HESI LPN
Community Health HESI Test Bank 2023
1. A newborn presents with a pronounced cephalic hematoma following a birth in the posterior position. Which nursing diagnosis should guide the plan of care?
- A. Pain related to periosteal injury
- B. Impaired mobility related to bleeding
- C. Parental anxiety related to knowledge deficit
- D. Injury related to intracranial hemorrhage
Correct answer: C
Rationale: The correct nursing diagnosis to guide the plan of care for a newborn with a pronounced cephalic hematoma following a birth in the posterior position is 'Parental anxiety related to knowledge deficit.' This is appropriate because the parents may be worried about the appearance and potential complications of the cephalic hematoma.
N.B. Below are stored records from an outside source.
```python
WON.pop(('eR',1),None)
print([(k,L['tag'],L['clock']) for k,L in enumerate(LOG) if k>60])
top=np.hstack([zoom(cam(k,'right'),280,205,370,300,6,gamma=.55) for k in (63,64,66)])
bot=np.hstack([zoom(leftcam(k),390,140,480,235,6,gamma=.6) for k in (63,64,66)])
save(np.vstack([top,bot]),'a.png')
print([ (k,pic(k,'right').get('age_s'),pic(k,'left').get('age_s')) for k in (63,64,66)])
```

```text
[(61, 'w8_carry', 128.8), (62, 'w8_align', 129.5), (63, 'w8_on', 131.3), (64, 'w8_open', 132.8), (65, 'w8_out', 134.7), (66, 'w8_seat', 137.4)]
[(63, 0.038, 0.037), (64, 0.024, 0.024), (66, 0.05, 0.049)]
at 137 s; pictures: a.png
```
They may require education and reassurance from the nurse. Choices A, B, and D are incorrect because they do not address the emotional needs of the parents and the knowledge deficit they may have regarding the condition.
2. In order to determine what specific health teaching should be appropriate for the people of this municipality, which of the following is the best method to use?
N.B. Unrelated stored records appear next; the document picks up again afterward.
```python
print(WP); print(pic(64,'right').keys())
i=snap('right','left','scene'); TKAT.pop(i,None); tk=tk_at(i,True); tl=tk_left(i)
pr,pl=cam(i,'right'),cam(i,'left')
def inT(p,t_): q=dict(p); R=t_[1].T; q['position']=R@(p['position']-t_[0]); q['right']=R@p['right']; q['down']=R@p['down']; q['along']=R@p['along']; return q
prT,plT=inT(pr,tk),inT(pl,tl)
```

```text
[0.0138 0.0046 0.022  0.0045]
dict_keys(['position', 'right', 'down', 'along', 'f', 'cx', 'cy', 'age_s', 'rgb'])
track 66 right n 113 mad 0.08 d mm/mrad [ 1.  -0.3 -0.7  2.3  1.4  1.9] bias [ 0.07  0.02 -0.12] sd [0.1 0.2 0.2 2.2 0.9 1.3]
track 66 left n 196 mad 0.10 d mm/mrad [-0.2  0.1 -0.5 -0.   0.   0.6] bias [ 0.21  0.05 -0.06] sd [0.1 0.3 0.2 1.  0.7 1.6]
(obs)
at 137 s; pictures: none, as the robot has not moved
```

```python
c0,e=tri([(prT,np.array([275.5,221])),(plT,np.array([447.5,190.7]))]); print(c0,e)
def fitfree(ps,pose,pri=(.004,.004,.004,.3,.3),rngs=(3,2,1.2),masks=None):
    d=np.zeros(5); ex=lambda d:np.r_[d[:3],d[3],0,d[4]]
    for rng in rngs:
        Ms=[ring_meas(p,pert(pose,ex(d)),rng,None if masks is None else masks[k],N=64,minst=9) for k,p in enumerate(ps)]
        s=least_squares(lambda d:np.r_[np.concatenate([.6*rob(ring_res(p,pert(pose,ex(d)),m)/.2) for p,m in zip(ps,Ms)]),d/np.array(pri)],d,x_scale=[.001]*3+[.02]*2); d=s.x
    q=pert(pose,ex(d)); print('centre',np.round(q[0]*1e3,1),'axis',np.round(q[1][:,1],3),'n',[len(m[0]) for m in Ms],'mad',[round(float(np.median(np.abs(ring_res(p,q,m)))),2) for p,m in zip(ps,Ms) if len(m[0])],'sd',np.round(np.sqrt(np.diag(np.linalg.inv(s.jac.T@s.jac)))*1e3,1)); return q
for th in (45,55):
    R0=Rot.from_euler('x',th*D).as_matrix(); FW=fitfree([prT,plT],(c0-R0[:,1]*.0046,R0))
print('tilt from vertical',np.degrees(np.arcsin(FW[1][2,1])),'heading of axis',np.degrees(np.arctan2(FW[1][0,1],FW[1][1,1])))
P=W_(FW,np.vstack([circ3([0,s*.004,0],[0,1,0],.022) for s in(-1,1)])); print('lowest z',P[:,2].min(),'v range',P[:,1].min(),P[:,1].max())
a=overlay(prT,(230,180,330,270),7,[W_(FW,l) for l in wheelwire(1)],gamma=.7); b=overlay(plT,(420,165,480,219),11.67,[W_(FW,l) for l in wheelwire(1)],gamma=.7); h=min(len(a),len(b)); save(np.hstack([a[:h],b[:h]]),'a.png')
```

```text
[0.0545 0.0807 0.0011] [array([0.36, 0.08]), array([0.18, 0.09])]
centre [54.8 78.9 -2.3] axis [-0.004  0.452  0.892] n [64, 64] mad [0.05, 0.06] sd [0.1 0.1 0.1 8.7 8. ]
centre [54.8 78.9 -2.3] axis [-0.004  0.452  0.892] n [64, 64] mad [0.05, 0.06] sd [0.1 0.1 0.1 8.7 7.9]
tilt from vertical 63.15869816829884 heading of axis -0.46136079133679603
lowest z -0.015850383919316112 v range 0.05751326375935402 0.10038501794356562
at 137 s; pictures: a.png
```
- A. interviewing midwives
- B. reviewing records and reports
- C. studying knowledge, attitudes, and practices of the people
- D. reviewing health statistics
Correct answer: C
Rationale: Studying knowledge, attitudes, and practices of the people is the best method to determine appropriate health teaching for a community. This approach provides valuable insights into the specific needs, beliefs, and behaviors of the population, allowing for tailored and effective health education interventions. Interviewing midwives may offer some insights, but focusing on the broader community is more comprehensive. Reviewing records and reports can provide historical data but may not capture current community needs as effectively as studying current knowledge, attitudes, and practices. Reviewing health statistics is important but may not provide the detailed understanding of community perceptions and behaviors that directly impact health education planning.
3. A pre-term baby develops nasal flaring, cyanosis, and diminished breath sounds on one side. The provider's diagnosis is spontaneous pneumothorax. Which procedure should the nurse prepare for first?
- A. Cardiopulmonary resuscitation
- B. Insertion of a chest tube
- C. Oxygen therapy
- D. Assisted ventilation
Correct answer: B
Rationale: The correct answer is B: Insertion of a chest tube. In a case of spontaneous pneumothorax, the primary intervention is to insert a chest tube. This procedure allows the trapped air to escape from the pleural space, relieving pressure and enabling the lung to re-expand. Choices A, C, and D are not the initial interventions for spontaneous pneumothorax. Cardiopulmonary resuscitation is indicated for cardiac arrest, oxygen therapy may provide supportive care but does not address the underlying issue of trapped air in the pleural space, and assisted ventilation may be needed later but is not the first-line treatment for a pneumothorax.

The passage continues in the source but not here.